Снова под землю. Этот тоннель отличался от лабиринта под долиной. Местные переходы были новыми, и копали их не для убийства, а для выживания. Кое-как выстроив свои города из отбросов и шлака, пилигримы Фидема вгрызлись в пыльную почву у себя под ногами и вырыли погреба, переходы, а в некоторых местах — даже примитивную канализацию. В этом смысле земля под Посёлком Пилигримов куда больше напоминала лабиринт, чем тоннели под долиной, хоть тут он и не уходил настолько глубоко.
Впрочем, для Экзорцистов такой глубины было более чем достаточно.
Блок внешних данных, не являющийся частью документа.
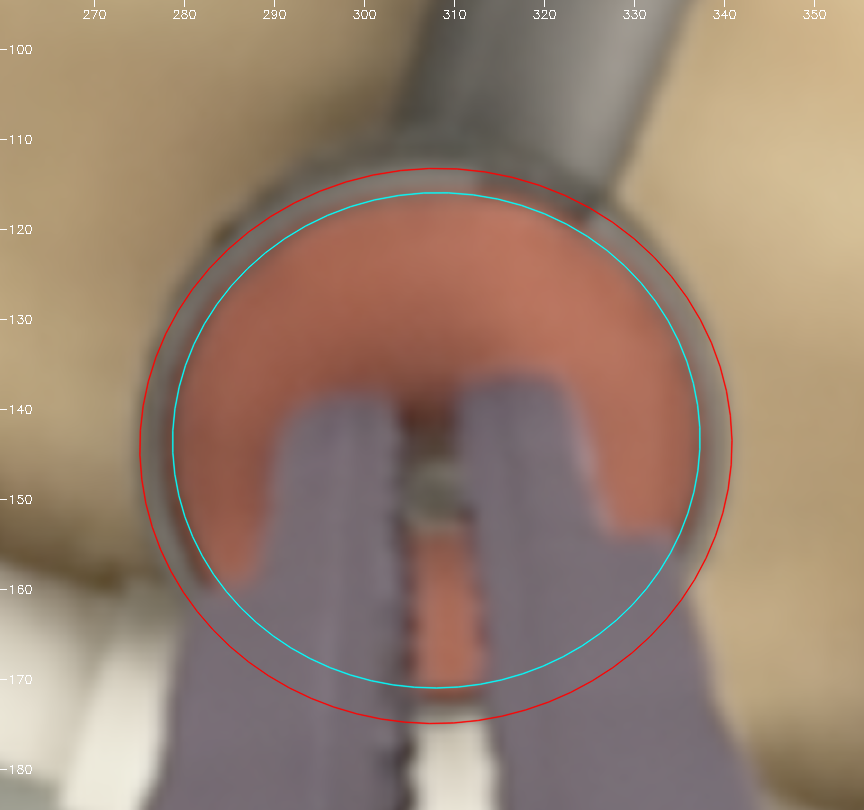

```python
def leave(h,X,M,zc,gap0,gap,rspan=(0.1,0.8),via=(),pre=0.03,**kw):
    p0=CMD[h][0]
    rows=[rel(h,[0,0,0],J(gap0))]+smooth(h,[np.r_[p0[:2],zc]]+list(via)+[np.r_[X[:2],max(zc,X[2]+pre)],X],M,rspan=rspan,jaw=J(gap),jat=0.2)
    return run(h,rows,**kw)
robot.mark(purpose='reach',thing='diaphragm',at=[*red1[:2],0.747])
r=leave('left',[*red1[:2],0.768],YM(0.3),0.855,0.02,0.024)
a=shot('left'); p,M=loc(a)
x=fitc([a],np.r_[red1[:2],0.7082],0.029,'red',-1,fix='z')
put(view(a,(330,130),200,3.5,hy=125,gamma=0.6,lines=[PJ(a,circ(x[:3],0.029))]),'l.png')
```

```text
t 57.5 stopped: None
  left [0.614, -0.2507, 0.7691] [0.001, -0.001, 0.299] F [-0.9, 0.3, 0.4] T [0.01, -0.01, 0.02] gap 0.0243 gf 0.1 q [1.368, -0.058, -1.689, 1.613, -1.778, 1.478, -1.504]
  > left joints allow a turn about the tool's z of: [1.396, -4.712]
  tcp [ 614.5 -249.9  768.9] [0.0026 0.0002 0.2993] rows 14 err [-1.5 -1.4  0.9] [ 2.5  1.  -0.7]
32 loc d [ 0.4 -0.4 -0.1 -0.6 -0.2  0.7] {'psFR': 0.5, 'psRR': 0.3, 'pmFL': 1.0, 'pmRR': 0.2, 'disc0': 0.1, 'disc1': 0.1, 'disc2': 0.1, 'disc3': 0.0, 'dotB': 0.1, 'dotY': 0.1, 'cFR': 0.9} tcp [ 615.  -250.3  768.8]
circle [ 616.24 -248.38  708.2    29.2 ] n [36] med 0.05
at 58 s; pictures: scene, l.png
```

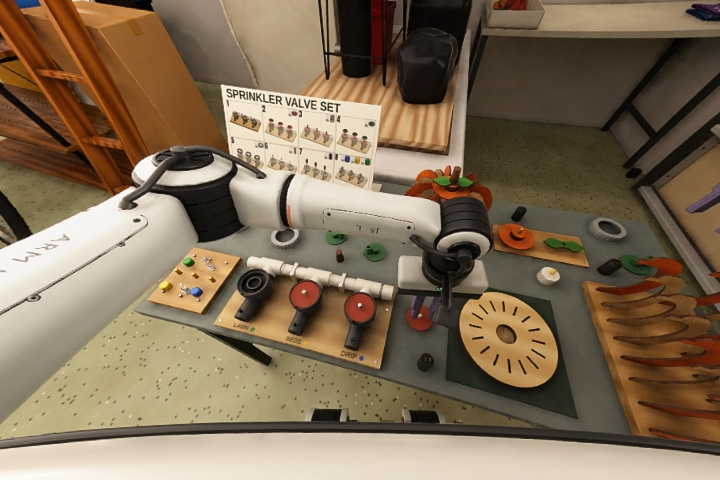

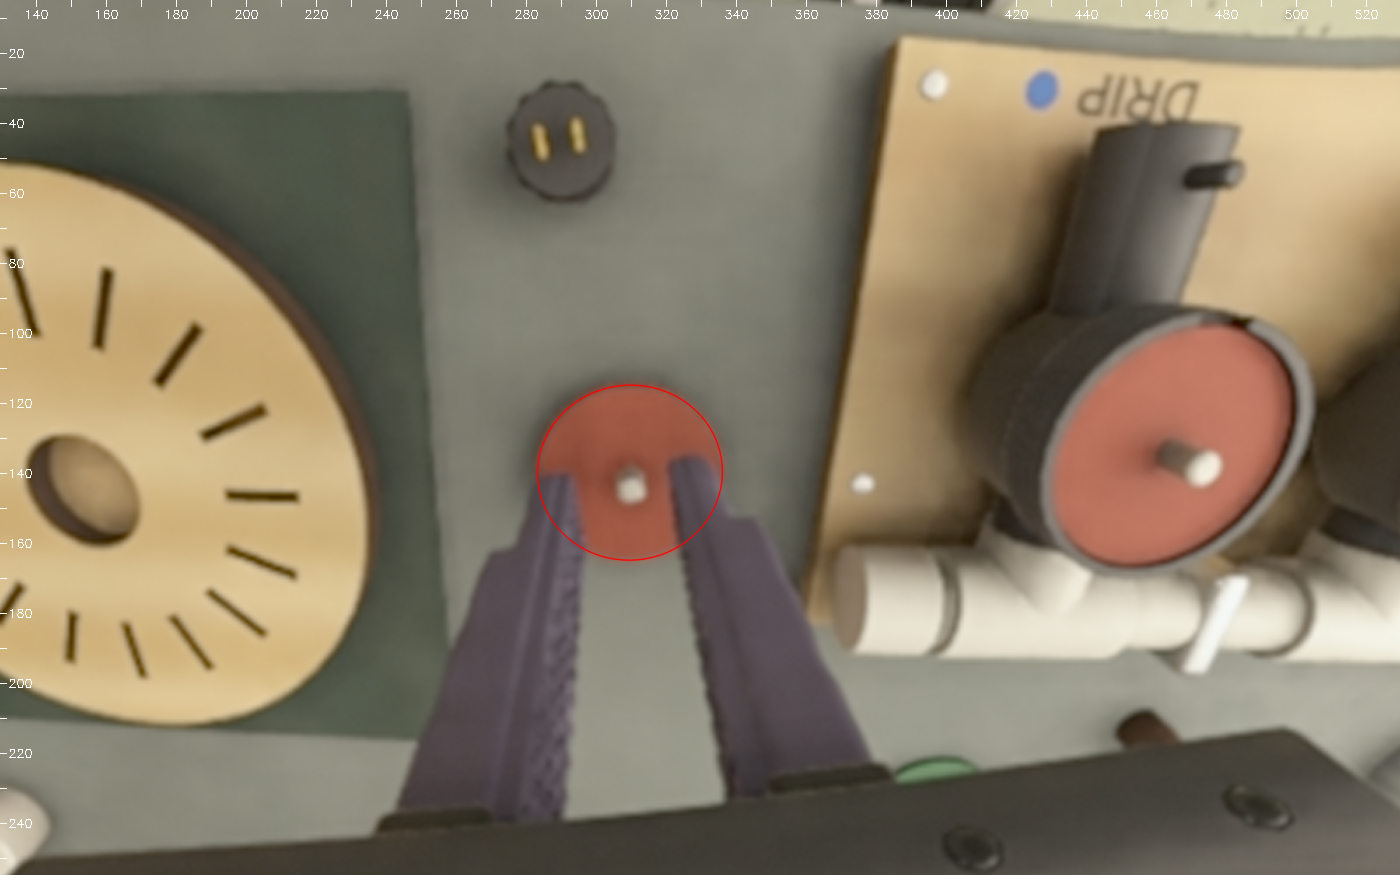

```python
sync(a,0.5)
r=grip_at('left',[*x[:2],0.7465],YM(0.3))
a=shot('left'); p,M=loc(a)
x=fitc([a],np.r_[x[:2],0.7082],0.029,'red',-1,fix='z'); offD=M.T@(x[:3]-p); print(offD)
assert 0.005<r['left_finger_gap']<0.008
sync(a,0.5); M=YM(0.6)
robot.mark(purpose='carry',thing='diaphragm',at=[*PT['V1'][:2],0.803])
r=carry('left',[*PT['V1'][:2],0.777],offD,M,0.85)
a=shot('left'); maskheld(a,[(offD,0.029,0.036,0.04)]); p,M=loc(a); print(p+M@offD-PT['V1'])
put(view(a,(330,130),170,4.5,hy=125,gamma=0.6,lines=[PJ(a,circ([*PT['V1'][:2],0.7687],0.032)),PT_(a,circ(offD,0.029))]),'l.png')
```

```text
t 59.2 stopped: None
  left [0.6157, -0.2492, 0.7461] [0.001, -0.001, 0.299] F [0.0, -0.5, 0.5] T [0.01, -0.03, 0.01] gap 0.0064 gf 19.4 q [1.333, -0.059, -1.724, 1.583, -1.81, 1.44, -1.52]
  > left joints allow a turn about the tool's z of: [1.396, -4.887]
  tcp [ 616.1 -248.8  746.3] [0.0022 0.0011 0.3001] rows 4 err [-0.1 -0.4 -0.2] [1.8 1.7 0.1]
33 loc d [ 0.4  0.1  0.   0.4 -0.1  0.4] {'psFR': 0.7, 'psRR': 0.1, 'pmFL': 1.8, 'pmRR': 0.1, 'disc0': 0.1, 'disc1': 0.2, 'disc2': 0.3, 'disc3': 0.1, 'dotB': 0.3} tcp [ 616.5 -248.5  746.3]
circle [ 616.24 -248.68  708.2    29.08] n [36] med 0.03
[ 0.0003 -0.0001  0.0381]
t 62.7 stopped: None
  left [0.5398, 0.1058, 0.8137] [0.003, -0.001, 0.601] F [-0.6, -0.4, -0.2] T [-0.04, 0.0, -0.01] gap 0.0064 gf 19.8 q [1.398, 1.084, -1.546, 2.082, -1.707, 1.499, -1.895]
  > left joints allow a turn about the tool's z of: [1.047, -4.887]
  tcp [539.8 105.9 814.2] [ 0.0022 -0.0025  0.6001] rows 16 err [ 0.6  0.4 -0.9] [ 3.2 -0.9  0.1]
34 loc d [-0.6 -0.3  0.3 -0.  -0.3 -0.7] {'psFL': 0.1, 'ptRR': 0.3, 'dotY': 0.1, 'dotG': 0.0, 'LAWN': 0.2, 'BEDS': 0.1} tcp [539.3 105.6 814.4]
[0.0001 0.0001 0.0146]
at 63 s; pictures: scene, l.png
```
Они продирались вперёд, часто двигаясь боком или согнувшись в три погибели. Здешние переходы оказались даже уже, чем предыдущие. Если тоннели под долиной напоминали заброшенную гробницу — тёмную, холодную, пыльную и безмолвную, точно сама смерть, — то в этом месте ещё сохранилось дыхание жизни. В погребах и тоннелях виднелись следы нынешних или недавних обитателей, а воздух был горячим, спёртым и периодически дрожал — где-то рядом находились рабочие электроблоки. Лучи света проникали сюда через решётки и рытвины, помогая судорожно мерцающим старым, грязным люменам. Пробиваясь сквозь путаные подземные тоннели, лазутчики пересекали одну улицу за другой.
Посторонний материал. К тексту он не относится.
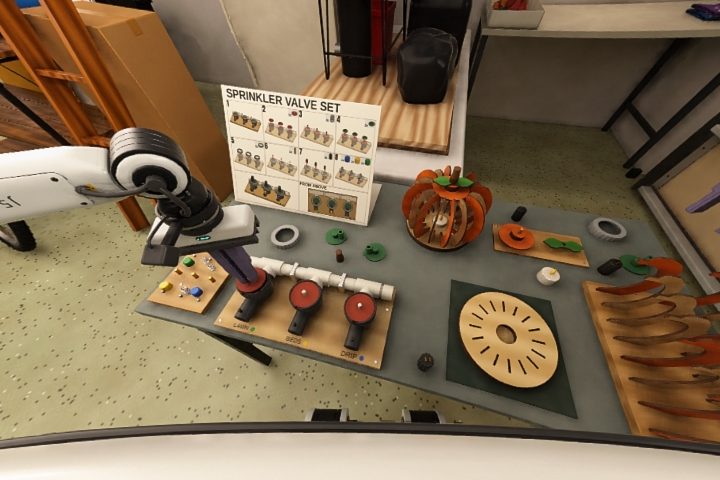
Даже с помощью ауспика и сканеров «Ведьмодава»'','' это заняло много времени. Слишком много времени. Хаад позволил себе взглянуть на хроно. Они не успеют.
Зайду молча пёр вперёд. Хаад понимал, что бессмысленно лишний раз напоминать о временных рамках. Никто из них не осознавал серьёзность ситуации лучше, чем Палач Грехов.
Они переместились в тоннели нижней канализации — неровный, грязный циркулярный переход с короткими ответвлениями, в которые сливались отходы из примитивных водопроводов. Вокруг ботинок Экзорцистов клубились удушливые миазмы, а им приходилось двигаться в полуприседе. Они добрались до люка, ведущего в служебный тоннель. Короткая, ржавая лестница прогнулась и развалилась под весом Зайду, но ему удалось подпрыгнуть, вцепиться руками в край люка и подтянуть себя наверх. Он немедленно отправился дальше, дав место Хааду, который прыгнул вслед за ним. Сержант задержался, чтобы помочь следующему лазутчику, Аккаду.
Как только он втянул Аккада наверх, хроно показал «ноль».
Лазутчики догнали Зайду и застали его за разбрасыванием старых стеллажей в попытке пробраться в очередной подвал. Внезапно, Хаад почувствовал, как что-то сработало. Раздалось характерное электрическое потрескивание, а в воздухе появился резкий привкус озона.
Зайду не колебался. Он прошёл подвал насквозь до очередного прохода. Там, впервые с тех пор, как они отделились от основной группы, лейтенант остановился и бросил взгляд на Хаада.
Сержант лазутчиков сверился с ауспиком и с помощью его индикации подсветил участок стены подвала.
— Здесь, — сказал он.
Зайду пробил кулаком штукатурку и нащупал за ней землю. За его спиной собрались все лазутчики Хаада.
— Копайте.
Артакс сделал так, как сказал ему Мордун, и отыскал епарха Сублимуса.
Он был смертным — по крайней мере, в основном — как и вся остальная епархия, что служила Несущим Слово. Никто из них не вышел из паствы с Иренота. Этот внутренний ковен зародился задолго до них: группировка управляла им, в той или иной форме, уже около половины тысячелетия с тех самых пор, как откололась от остатков Братства Расколотой Арки.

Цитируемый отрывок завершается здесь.